O disco de inéditas anterior de Van, What’s it gonna take? (2022), ajudou bastante a jogar a reputação do cantor na vala: era um álbum repleto de músicas chatas, com letras mandando bala num blá-blá-blá negacionista sem fim. Vale citar que Van, ao contrário do que vários fãs acham, está longe de ser um cara que tem uma discografia perfeita – coisa que nem Bob Dylan conseguiu.

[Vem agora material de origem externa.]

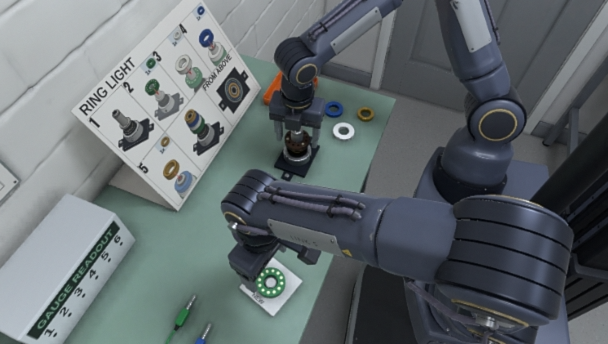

Remembering now pode assustar de cara pela duração extensa (68 minutos) e pode soar meio cínico para muita gente – essa coisa de “relembrando agora” parece escapista demais, vinda de um cara que cantou “chega de isolamento!” na pandemia. Só que o disco apela à saudade da melhor maneira possível, vamos dizer assim.
No novo álbum, Van faz soul-de-olhos-azuis dos velhos tempos em Down to joy e If it wasn’t for Ray (homenagem a Ray Charles), migra para o country nostálgico em Haven’t lost my sense of wonder, Cutting corners e Love, lover and beloved, e impressiona pelo romantismo das baladas: The only love I ever need is yours, Memories and visions, When the rains come, Colourblind – uma delas pode ser a trilha do seu casamento. No final, um clima soul pré-disco domina os quase nove minutos de Streching out.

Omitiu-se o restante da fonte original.